La Iglesia sabe que nació por obra del Espíritu Santo: como Cristo nació de María Virgen por el poder del Espíritu Santo, así también en el inicio de la Iglesia se halla la fuerza vivificante del Espíritu. Y por eso no cesa de invocar: «Envía tu Espíritu, Señor, y renovarás la faz de la tierra» (cf. Sal Ps 103,30).

2. Desde el día de Pentecostés, la obra de la salvación realizada por Cristo ha encontrado, por medio de la Iglesia, caminos siempre nuevos para difundirse por el mundo. En el siglo noveno, el Evangelio, anunciado por los santos hermanos de Salónica Cirilo y Metodio, llegó a vuestra tierra, la gran Moravia, y también a las naciones eslavas vecinas, donde halló un terreno propicio. Vuestros antepasados acogieron el cristianismo de los «apóstoles de los eslavos » y, a su vez, se convirtieron en apóstoles. Así, por ejemplo, el bautismo de Polonia está vinculado a la acción apostólica de sus vecinos checos.
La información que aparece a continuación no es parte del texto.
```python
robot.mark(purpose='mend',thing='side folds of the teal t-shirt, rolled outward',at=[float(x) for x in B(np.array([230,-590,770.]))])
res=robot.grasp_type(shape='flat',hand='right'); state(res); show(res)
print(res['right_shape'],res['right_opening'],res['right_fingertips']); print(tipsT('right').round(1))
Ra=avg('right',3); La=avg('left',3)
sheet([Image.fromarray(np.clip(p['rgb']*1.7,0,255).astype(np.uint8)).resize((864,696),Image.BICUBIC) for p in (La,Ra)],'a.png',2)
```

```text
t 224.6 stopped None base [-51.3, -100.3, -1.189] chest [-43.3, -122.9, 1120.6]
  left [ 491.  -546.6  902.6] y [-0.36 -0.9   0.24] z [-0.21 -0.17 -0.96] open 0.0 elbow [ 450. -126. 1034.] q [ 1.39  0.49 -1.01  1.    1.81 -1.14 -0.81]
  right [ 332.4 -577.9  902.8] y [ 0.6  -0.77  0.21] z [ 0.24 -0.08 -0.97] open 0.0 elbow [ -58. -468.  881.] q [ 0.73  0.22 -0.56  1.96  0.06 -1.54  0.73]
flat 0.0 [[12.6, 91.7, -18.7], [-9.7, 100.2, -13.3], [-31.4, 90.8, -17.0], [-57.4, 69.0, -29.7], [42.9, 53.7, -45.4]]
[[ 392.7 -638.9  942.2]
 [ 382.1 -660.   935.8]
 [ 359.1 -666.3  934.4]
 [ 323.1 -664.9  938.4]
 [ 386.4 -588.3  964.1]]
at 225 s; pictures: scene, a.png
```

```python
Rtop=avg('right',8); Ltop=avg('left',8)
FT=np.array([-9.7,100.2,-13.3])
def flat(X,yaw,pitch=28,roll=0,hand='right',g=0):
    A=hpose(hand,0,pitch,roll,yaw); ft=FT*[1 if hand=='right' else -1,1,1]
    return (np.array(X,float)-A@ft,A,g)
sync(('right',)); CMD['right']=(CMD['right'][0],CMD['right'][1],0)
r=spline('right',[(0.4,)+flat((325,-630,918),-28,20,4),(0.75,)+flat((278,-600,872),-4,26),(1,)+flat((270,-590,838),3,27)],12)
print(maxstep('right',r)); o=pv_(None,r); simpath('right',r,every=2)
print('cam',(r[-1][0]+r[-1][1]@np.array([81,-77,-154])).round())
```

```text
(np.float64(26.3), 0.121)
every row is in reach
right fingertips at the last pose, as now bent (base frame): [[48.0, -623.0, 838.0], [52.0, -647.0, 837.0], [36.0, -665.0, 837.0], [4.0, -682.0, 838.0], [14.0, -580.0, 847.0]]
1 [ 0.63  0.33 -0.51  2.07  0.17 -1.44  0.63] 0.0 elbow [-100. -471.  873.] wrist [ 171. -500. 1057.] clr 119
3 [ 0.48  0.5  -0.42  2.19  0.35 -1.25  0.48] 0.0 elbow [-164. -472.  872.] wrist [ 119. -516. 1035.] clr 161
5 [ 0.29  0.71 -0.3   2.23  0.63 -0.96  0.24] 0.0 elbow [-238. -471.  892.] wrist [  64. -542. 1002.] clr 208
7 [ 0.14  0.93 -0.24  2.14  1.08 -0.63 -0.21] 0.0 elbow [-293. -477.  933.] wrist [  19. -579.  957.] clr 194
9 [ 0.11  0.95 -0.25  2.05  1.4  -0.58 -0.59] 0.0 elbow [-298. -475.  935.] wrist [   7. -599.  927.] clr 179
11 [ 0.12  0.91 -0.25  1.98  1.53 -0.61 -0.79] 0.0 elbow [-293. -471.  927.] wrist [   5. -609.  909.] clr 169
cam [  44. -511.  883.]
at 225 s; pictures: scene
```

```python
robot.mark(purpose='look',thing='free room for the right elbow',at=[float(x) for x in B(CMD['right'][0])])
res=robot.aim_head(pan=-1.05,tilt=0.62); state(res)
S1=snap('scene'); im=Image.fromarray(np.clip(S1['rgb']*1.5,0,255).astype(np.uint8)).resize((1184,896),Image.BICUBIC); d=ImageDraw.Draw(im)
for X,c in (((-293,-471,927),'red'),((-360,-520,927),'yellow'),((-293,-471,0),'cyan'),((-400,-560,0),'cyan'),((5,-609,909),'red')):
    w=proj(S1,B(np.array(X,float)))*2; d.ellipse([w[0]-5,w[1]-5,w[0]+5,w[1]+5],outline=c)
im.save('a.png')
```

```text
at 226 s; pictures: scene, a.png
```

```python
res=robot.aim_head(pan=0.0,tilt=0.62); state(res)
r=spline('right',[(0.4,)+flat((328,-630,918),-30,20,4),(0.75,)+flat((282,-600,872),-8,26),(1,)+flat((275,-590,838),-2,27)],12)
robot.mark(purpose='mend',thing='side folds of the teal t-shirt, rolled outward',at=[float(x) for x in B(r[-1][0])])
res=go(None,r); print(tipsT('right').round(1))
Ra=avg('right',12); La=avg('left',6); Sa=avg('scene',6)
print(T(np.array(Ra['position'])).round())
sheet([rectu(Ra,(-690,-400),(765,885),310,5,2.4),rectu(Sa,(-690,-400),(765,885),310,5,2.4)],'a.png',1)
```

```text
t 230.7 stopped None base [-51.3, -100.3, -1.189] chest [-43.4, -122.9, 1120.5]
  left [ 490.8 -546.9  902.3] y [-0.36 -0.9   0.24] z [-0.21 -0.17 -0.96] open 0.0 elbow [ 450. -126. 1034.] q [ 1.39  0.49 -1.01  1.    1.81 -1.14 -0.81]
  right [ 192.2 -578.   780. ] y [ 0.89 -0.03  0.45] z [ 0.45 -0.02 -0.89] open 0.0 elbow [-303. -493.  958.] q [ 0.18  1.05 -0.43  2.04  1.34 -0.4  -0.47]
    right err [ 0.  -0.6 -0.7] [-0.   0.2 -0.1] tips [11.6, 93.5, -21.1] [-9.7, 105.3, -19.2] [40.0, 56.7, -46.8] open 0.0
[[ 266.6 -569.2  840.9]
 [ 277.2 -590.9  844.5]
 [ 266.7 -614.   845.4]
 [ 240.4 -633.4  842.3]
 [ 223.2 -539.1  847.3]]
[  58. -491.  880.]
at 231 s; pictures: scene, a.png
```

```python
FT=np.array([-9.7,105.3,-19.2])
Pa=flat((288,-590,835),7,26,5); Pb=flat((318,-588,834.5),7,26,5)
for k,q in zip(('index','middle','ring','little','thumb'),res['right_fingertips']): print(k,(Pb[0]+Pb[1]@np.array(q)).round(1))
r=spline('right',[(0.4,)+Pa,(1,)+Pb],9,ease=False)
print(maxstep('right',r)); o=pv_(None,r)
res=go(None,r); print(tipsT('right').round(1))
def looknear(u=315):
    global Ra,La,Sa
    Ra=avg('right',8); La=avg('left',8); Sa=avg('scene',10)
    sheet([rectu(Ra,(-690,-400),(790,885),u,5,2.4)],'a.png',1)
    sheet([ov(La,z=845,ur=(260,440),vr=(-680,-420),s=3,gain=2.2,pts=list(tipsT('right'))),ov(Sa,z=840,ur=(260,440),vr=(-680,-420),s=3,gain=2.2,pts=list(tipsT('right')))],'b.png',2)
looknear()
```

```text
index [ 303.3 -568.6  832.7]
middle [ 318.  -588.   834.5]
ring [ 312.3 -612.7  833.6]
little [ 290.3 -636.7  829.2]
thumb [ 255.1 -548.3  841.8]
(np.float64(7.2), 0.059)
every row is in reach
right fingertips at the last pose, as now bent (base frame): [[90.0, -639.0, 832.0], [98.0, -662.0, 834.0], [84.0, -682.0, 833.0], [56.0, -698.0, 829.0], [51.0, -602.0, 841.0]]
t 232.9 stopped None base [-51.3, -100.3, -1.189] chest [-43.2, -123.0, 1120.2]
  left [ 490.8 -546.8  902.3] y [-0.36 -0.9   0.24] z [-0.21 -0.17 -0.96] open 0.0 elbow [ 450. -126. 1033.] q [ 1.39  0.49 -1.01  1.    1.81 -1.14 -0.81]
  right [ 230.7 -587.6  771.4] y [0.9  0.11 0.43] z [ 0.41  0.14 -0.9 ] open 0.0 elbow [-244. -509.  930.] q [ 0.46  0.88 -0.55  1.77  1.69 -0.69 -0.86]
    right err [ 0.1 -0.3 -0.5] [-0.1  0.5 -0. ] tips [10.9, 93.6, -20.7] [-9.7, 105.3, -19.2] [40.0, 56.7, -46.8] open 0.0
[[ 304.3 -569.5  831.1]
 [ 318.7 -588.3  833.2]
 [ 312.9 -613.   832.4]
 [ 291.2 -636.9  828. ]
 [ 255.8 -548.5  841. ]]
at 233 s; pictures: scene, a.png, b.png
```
De Bohemia proviene también san Adalberto, de la gran estirpe bohema de Slavník, cuya cuna se encontraba aquí, en el territorio de la diócesis de Hradec Králové, en la que nos encontramos. Con esta celebración damos gracias a Dios, en el milenario de san Adalberto, por su misión y por el testimonio que dio de Cristo hasta el sacrificio de su vida.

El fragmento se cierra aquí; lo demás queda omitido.